As the year comes to a close, we have a natural inclination to look back on what’s happened over the past year. Many of the Productive Flourishing readers and listeners have been asking questions about ways to do annual reviews or think about assessing the year. In today’s episode, Angela and Charlie talk through their new annual review worksheet, and share several tips on reviewing your year, as well as self-care during the holidays.
[4:55] - A lot of time during the holidays, people have tension between being productive, spending time with family, and being in the season. Being with family and reflecting is a way of being productive, and it’s important to make time for those things.
[7:10] - When you start thinking about the year in review, always start with the celebration of the things that you’ve done. Think about the top three things from the year that you want to remember. Charlie encourages people to separate their personal and professional lives into separate buckets to give both the credit they deserve.
[10:47] - One of Angela’s biggest celebrations from this year in her professional was developing her new coaching practice, Clarity Coaching. This has gotten her back into the work that she loves the most, helping someone realize what they’re able to do. Her biggest personal celebration is the way she’s invited boundaries into her life in her relationships with people.
[14:45] - Charlie’s biggest celebration in his professional life is his book deal! He’s under contract to write a book tentatively titled Start Finishing: How to Go From Idea to Done. They’ve also experienced a lot of growth with Productive Flourishing. In his personal life, his biggest celebration also had to do with boundaries, and taking a step back from some things to avoid burnout. This allowed him to get clear about the expectations and intentions for himself, and he was able to reclaim a lot of time.

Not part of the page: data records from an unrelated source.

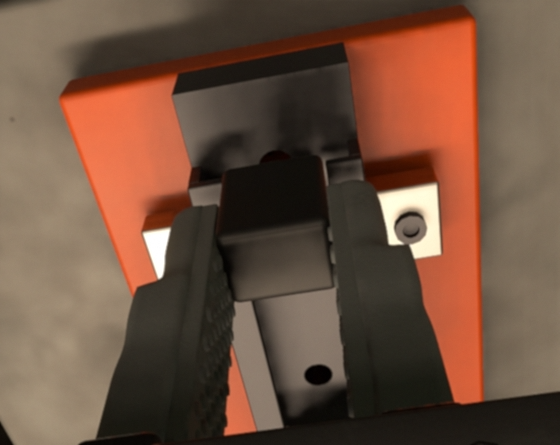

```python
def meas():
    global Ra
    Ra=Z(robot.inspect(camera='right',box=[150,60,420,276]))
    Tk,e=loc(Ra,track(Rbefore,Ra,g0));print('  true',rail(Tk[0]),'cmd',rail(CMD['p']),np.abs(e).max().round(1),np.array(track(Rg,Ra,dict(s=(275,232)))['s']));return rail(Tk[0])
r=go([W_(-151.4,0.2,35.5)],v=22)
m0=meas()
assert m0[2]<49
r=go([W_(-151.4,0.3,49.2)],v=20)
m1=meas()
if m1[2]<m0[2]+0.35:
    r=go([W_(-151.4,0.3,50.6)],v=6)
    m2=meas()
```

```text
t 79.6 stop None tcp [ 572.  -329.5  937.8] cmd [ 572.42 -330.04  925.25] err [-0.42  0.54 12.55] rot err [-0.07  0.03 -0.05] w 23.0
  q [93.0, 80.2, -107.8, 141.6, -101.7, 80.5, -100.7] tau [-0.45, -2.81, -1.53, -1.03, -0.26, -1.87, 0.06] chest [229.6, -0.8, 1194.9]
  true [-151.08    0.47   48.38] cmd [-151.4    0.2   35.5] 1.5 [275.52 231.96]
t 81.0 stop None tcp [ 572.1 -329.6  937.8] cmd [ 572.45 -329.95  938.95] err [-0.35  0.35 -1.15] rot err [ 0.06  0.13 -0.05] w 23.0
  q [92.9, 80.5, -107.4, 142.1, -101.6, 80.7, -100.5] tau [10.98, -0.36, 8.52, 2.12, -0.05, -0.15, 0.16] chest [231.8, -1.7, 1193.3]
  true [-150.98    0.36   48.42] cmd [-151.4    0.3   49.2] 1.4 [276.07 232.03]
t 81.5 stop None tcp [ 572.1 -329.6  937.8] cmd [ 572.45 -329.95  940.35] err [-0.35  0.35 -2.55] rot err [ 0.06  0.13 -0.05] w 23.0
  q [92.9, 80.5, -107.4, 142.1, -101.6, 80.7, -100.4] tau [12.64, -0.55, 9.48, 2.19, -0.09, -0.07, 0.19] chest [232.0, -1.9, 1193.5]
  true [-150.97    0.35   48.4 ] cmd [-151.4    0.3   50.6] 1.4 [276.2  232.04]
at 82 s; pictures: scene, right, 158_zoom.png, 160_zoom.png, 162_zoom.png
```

[19:10] - Do this reflection not only for yourself, but think about whether there is someone else in your life that can do this reflection as well so you all can celebrate each other. If you’re doing this with a team, make sure you explain why those things are important to you, because that’s where the real strengthening will happen.
[22:20] - The next question on the worksheet is what three things challenged you the most over the past year. People often see a tight relationship between the things that challenged you professionally and the things that challenged you personally.
[24:54] - The next question evaluates the top three lessons learned or reaffirmed. This is really pushing you towards a growth mindset. The goal is to not have to keep learning the same lesson over and over again. Later on in life, you may be learning the same thing, but it’s usually at a higher level.
[27:03] - Charlie talks about the four steps of the Wayfinding Academy. The first step is knowing where you are, the second step is knowing where you’re trying go, the third step is having a road map between where you are and where you’re trying to get, and the fourth step is knowing how to get back on track when you get off-course.
[28:30] - When thinking about the top three goals for the coming year, there are two different types. One is quantitative goals, and the other is more milestone or baseline goals. As you are thinking about goals, it’s important to get to a place where you can be sure you did it or you did not do it. This is also true for personal goals, so try to avoid vague goals that won’t motivate you.
[31:35] - The next question to think about is what needs to change to be able to achieve those goals. Sometimes nothing needs to change, but for most people, something has to change. You may have to change your day-to-day focus to achieve your overall goal, or you may have to drop some things to make the time for a new focus.
[37:10] - The next question asks what sprints, strategic projects, or experiments you could run to help you achieve those goals. Charlie goes over what each of these look like, and how you can utilize them to starting working on your goals. Sprints keep you in the project long enough that you’re still interested, but doesn’t drag it on.
[42:08] - Moving through the worksheet, the next question encourages you to identify someone who will support you through the sprints, projects, and experiments. Whenever you have a “how” problem, find a “who” solution - there’s probably someone who has been in your shoes or can help get you moving forward. It also helps build your success team.
[44:15] - The last major question on the worksheet is ‘When will you reach out to the people who can support you?’ Giving people advance notice of when you will need their help will increase their willingness and ability to provide support, and it also gives you enough time to pay it forward for that particular person. Ask them what you can do to support them in the meantime.
[48:00] - In real time, these questions take about 15 or 30 minutes to sit down and work through. Charlie shares some final reminders for working through the sheet. 1. Remember to start from a place of celebration before getting into the challenges. 2. Continue to think about what affects your personal life and professional life discreetly, while keeping in mind that they often overlap. Treat your life like your work - carry over what works in your job into your personal life. 3. Be thinking about what needs to change, and focus on the internal changes more than external changes. 4. Think about who you are going to reach out to, and reach out to them early.
[51:10] - Self-care is tied into all of these, especially looking at your goals, victories, and challenges. For this specific time of year, be sure to take some time to slow down and allow yourself the opportunity to reflect.